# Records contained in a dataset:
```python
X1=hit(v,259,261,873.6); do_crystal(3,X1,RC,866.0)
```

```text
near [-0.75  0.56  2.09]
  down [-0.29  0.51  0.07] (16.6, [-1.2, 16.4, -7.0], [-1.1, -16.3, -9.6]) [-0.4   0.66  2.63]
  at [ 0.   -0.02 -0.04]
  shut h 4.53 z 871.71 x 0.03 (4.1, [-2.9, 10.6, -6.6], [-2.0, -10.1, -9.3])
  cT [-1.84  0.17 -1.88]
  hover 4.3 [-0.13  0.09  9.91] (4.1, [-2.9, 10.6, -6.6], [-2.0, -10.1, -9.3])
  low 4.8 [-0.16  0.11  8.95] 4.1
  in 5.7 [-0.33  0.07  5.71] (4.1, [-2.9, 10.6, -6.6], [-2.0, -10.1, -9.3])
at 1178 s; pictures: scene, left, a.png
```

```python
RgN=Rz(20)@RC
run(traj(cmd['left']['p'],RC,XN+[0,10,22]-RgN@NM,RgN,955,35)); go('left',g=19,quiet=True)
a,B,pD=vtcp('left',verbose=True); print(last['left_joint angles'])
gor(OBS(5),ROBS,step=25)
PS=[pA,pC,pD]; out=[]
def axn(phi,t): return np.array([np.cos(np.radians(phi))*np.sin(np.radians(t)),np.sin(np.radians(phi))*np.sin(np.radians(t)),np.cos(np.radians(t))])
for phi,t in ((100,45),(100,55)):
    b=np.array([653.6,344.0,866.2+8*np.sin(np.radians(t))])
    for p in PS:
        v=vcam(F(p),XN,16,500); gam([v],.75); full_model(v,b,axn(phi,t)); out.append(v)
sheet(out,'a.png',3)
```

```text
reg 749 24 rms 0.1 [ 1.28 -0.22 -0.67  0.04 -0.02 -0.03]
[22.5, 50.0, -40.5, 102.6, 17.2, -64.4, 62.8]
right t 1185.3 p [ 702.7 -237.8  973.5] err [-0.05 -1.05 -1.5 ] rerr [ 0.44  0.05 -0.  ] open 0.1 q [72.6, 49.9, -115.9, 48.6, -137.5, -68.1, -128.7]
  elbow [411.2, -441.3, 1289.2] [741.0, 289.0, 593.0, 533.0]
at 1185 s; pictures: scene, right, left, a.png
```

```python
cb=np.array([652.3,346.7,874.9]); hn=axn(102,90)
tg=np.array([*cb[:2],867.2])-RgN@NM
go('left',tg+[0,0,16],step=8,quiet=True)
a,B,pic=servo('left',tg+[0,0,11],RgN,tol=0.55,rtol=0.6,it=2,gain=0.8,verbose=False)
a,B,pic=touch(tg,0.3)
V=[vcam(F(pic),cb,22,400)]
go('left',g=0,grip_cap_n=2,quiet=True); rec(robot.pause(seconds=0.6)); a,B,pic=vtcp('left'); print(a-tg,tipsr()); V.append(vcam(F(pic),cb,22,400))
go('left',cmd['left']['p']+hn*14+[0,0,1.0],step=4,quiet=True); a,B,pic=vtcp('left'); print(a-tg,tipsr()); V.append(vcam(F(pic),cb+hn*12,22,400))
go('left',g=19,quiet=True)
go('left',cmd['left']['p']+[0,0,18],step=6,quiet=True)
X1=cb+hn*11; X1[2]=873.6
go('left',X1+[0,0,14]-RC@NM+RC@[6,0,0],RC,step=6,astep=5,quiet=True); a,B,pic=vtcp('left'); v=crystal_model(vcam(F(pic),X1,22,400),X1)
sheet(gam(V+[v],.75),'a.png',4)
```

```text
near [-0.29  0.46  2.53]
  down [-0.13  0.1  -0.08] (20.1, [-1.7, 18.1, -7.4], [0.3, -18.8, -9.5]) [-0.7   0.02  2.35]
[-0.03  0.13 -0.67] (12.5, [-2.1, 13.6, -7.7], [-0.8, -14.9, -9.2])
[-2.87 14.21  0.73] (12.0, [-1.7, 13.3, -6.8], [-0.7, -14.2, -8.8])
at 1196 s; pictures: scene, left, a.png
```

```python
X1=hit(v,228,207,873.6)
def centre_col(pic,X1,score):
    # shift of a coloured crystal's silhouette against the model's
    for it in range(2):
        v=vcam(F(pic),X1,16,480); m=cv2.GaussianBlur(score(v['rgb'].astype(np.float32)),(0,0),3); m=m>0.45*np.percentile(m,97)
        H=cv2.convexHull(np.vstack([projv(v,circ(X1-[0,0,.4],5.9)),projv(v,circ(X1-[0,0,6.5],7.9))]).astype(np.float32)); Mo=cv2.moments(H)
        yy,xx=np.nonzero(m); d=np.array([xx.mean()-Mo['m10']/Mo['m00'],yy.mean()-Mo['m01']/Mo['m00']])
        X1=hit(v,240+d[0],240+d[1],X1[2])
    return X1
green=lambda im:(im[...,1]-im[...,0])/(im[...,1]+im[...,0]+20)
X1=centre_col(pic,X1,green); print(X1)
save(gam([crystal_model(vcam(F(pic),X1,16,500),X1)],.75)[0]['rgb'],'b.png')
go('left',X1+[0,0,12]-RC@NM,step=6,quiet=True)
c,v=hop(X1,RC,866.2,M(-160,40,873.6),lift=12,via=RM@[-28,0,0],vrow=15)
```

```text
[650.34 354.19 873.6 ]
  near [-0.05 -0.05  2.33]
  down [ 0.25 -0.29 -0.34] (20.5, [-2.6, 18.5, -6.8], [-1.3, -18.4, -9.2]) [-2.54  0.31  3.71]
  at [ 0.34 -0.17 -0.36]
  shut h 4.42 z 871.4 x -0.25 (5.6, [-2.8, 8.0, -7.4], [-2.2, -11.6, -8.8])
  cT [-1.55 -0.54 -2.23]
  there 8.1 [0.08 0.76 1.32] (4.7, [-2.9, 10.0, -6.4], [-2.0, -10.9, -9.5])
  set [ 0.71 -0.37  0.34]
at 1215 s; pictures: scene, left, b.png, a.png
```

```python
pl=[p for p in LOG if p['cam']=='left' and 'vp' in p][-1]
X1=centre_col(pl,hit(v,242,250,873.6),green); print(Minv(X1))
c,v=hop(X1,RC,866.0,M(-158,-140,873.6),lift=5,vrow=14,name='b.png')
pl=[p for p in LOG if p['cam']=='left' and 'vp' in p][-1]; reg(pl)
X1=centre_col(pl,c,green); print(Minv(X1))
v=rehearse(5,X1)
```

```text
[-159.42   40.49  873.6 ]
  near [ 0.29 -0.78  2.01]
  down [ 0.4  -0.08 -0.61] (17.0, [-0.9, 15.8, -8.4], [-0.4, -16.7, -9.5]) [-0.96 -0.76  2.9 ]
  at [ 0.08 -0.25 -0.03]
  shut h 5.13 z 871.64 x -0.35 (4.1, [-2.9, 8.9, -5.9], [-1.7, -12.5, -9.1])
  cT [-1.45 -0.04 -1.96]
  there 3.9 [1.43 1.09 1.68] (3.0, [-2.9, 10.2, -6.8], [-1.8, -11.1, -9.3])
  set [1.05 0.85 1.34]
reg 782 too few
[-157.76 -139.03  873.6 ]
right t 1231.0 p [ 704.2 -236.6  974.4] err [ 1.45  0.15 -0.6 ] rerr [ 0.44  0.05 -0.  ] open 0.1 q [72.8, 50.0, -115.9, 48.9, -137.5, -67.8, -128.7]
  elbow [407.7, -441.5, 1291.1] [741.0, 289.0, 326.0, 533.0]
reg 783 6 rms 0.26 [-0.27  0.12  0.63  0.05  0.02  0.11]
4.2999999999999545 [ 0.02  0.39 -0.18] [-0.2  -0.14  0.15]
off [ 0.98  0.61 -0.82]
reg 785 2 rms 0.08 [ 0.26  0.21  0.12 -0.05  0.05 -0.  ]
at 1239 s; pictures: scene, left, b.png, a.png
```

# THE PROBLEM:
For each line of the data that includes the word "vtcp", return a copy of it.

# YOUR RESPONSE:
a,B,pD=vtcp('left',verbose=True); print(last['left_joint angles'])
go('left',g=0,grip_cap_n=2,quiet=True); rec(robot.pause(seconds=0.6)); a,B,pic=vtcp('left'); print(a-tg,tipsr()); V.append(vcam(F(pic),cb,22,400))
go('left',cmd['left']['p']+hn*14+[0,0,1.0],step=4,quiet=True); a,B,pic=vtcp('left'); print(a-tg,tipsr()); V.append(vcam(F(pic),cb+hn*12,22,400))
go('left',X1+[0,0,14]-RC@NM+RC@[6,0,0],RC,step=6,astep=5,quiet=True); a,B,pic=vtcp('left'); v=crystal_model(vcam(F(pic),X1,22,400),X1)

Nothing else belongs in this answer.